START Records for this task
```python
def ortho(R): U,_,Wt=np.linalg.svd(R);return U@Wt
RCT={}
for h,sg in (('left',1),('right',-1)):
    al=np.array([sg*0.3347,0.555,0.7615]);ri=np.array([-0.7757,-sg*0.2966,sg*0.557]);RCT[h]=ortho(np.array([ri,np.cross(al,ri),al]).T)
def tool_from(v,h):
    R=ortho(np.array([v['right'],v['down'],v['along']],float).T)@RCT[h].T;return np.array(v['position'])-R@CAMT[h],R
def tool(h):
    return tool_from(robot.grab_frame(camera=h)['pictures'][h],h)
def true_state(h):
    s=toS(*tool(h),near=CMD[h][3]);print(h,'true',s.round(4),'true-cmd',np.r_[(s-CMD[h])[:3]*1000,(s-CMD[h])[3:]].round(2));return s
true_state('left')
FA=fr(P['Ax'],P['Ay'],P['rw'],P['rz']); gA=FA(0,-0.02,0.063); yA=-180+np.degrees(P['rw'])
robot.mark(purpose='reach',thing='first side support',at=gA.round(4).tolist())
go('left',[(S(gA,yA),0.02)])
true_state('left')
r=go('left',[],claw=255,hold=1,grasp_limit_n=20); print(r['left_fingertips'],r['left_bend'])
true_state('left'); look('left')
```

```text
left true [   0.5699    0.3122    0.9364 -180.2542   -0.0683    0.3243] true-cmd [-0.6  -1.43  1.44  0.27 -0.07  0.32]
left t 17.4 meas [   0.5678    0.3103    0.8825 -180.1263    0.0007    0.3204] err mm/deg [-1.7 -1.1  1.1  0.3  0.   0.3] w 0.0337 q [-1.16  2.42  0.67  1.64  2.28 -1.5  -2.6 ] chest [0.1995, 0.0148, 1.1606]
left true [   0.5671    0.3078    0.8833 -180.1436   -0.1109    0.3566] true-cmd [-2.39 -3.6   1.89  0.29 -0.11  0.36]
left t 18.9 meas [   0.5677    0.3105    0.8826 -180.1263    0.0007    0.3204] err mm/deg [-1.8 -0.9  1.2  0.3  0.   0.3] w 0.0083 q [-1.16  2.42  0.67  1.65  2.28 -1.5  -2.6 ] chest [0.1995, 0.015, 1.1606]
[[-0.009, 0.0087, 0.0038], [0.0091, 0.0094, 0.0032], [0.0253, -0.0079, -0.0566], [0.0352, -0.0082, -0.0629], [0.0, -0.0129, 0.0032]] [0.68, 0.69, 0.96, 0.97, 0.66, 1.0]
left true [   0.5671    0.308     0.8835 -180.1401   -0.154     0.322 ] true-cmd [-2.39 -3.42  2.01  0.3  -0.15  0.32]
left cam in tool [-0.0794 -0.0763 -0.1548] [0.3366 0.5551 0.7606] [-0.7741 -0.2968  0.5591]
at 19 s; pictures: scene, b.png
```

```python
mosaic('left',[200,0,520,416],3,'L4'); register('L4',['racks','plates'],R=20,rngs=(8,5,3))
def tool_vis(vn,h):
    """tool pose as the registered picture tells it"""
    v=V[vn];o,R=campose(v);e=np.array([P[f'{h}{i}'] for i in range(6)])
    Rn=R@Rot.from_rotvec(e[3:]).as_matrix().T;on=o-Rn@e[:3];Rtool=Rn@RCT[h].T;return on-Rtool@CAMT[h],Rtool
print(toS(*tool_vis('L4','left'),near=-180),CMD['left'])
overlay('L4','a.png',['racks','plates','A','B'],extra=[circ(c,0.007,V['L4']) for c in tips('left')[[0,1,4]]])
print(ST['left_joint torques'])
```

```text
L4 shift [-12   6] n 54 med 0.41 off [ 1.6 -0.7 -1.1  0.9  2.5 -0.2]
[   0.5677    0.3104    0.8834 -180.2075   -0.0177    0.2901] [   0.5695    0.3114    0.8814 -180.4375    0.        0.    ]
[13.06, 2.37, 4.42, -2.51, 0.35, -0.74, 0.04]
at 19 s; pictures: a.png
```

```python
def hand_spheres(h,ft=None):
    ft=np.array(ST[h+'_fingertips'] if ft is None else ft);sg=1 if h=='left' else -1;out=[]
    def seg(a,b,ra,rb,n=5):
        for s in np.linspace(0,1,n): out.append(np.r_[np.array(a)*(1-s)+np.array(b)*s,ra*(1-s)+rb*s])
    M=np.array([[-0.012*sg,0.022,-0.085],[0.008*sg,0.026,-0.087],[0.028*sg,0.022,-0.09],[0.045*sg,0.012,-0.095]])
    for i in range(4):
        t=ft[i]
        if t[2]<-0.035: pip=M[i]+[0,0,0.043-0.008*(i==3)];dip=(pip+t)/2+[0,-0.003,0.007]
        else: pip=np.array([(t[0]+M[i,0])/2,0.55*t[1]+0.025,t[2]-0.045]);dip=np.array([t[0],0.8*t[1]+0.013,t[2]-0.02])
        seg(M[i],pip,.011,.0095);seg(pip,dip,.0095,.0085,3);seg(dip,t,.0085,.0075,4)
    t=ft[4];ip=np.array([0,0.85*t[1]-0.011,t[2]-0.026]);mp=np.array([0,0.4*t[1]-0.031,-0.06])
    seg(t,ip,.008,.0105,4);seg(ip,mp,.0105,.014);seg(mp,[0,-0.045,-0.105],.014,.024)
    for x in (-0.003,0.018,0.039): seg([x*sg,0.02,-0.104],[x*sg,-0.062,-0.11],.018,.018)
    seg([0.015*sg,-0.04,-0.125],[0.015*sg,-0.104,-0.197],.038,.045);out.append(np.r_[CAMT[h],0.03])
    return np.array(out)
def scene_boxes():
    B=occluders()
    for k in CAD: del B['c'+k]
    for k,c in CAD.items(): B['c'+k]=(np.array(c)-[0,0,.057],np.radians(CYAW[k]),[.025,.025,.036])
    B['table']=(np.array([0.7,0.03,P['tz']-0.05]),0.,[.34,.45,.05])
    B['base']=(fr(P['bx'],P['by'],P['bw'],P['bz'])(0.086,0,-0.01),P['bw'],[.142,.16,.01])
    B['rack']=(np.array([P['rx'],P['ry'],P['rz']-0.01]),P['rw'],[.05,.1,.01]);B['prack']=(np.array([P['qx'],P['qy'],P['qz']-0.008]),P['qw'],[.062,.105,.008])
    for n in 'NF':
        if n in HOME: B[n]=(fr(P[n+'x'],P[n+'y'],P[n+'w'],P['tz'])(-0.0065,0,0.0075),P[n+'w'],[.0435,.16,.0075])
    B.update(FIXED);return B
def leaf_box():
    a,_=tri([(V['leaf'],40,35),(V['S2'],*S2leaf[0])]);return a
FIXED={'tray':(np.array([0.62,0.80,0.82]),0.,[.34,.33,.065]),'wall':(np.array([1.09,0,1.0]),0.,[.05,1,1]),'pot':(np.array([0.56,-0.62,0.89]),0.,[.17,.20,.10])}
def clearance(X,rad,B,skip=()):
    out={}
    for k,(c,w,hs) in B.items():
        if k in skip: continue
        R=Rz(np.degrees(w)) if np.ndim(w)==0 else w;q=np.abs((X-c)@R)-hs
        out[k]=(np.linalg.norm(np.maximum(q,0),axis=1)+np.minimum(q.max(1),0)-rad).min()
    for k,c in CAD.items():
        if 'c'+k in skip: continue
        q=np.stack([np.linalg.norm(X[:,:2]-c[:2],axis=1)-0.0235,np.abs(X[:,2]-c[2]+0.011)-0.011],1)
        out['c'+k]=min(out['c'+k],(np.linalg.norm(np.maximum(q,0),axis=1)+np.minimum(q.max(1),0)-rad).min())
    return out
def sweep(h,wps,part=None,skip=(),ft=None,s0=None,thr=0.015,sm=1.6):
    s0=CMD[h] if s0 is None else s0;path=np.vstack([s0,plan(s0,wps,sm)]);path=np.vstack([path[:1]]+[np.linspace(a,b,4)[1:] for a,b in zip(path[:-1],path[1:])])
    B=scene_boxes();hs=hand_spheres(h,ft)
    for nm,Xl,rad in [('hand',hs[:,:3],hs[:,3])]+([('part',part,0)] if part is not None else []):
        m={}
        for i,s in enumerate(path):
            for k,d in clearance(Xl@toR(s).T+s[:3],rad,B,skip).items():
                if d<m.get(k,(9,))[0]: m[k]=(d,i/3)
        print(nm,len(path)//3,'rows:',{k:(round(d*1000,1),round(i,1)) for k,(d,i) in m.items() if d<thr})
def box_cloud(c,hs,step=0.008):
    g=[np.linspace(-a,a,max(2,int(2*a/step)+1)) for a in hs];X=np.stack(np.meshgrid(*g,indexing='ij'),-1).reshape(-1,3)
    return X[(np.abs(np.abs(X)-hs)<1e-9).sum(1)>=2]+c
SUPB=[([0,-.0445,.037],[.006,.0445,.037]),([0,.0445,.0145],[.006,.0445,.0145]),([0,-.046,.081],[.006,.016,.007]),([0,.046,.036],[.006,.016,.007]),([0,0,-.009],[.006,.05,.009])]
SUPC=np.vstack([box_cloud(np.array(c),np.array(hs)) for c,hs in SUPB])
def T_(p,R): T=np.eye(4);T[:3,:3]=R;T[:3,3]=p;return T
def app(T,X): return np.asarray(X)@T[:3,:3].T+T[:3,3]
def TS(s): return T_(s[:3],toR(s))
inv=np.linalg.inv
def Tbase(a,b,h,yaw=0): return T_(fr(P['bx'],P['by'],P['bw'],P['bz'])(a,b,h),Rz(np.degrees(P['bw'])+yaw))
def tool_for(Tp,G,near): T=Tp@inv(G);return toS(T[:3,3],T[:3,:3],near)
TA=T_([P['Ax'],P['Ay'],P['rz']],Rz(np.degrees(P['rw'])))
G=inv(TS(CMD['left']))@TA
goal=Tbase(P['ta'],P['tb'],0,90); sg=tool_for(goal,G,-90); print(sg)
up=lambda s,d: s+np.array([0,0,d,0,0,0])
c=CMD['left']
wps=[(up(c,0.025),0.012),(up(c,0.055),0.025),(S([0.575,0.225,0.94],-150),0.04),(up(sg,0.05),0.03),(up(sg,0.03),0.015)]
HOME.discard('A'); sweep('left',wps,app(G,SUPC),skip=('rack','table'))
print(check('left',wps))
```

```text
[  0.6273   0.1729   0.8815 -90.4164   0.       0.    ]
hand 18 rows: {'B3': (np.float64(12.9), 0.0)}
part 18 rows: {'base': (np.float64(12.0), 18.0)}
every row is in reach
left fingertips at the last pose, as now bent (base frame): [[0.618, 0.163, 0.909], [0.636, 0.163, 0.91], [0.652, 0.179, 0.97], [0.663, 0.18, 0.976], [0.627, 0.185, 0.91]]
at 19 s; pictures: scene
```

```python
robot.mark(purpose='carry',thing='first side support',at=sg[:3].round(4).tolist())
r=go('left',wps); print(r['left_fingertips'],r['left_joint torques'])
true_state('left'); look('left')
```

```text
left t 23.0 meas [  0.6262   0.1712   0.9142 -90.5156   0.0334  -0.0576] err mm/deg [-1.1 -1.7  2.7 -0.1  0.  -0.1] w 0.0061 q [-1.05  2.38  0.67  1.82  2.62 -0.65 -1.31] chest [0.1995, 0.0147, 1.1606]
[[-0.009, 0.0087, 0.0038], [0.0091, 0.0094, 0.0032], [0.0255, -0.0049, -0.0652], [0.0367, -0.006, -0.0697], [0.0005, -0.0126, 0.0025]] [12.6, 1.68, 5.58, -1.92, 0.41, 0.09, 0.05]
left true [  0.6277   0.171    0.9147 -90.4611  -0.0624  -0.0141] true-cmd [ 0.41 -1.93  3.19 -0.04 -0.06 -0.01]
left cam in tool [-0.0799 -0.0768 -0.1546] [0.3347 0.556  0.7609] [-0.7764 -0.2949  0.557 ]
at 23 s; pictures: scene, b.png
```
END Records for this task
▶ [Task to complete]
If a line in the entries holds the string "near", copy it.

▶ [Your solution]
    s=toS(*tool(h),near=CMD[h][3]);print(h,'true',s.round(4),'true-cmd',np.r_[(s-CMD[h])[:3]*1000,(s-CMD[h])[3:]].round(2));return s
print(toS(*tool_vis('L4','left'),near=-180),CMD['left'])
def tool_for(Tp,G,near): T=Tp@inv(G);return toS(T[:3,3],T[:3,:3],near)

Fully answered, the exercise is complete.